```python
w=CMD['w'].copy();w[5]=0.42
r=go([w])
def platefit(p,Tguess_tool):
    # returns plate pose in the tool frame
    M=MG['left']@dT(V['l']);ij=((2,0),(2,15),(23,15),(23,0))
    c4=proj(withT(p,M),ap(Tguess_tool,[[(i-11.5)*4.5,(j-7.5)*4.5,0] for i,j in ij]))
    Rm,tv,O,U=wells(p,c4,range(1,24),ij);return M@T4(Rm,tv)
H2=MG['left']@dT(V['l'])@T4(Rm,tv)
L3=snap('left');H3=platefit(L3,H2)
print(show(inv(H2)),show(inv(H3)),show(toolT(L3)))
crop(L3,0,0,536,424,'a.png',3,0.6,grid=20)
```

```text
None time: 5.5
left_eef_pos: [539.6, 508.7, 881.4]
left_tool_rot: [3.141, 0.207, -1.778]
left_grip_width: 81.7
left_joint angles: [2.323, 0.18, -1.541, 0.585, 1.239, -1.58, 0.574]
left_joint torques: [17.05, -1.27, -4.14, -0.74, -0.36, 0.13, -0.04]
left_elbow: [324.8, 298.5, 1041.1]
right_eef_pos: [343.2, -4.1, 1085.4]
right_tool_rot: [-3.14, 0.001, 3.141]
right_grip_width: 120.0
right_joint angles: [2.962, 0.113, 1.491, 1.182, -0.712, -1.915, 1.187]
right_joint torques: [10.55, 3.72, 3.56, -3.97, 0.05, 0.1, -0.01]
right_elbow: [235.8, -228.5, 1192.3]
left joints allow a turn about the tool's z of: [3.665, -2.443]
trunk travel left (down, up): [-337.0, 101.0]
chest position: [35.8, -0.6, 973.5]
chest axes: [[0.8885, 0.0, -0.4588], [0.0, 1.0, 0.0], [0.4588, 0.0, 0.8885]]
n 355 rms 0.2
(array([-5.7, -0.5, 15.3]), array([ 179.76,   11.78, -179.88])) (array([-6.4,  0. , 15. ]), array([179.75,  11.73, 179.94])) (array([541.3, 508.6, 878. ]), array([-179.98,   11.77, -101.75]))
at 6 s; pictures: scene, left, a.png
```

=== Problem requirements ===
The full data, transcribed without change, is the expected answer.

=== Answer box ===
```python
w=CMD['w'].copy();w[5]=0.42
r=go([w])
def platefit(p,Tguess_tool):
    # returns plate pose in the tool frame
    M=MG['left']@dT(V['l']);ij=((2,0),(2,15),(23,15),(23,0))
    c4=proj(withT(p,M),ap(Tguess_tool,[[(i-11.5)*4.5,(j-7.5)*4.5,0] for i,j in ij]))
    Rm,tv,O,U=wells(p,c4,range(1,24),ij);return M@T4(Rm,tv)
H2=MG['left']@dT(V['l'])@T4(Rm,tv)
L3=snap('left');H3=platefit(L3,H2)
print(show(inv(H2)),show(inv(H3)),show(toolT(L3)))
crop(L3,0,0,536,424,'a.png',3,0.6,grid=20)
```

```text
None time: 5.5
left_eef_pos: [539.6, 508.7, 881.4]
left_tool_rot: [3.141, 0.207, -1.778]
left_grip_width: 81.7
left_joint angles: [2.323, 0.18, -1.541, 0.585, 1.239, -1.58, 0.574]
left_joint torques: [17.05, -1.27, -4.14, -0.74, -0.36, 0.13, -0.04]
left_elbow: [324.8, 298.5, 1041.1]
right_eef_pos: [343.2, -4.1, 1085.4]
right_tool_rot: [-3.14, 0.001, 3.141]
right_grip_width: 120.0
right_joint angles: [2.962, 0.113, 1.491, 1.182, -0.712, -1.915, 1.187]
right_joint torques: [10.55, 3.72, 3.56, -3.97, 0.05, 0.1, -0.01]
right_elbow: [235.8, -228.5, 1192.3]
left joints allow a turn about the tool's z of: [3.665, -2.443]
trunk travel left (down, up): [-337.0, 101.0]
chest position: [35.8, -0.6, 973.5]
chest axes: [[0.8885, 0.0, -0.4588], [0.0, 1.0, 0.0], [0.4588, 0.0, 0.8885]]
n 355 rms 0.2
(array([-5.7, -0.5, 15.3]), array([ 179.76,   11.78, -179.88])) (array([-6.4,  0. , 15. ]), array([179.75,  11.73, 179.94])) (array([541.3, 508.6, 878. ]), array([-179.98,   11.77, -101.75]))
at 6 s; pictures: scene, left, a.png
```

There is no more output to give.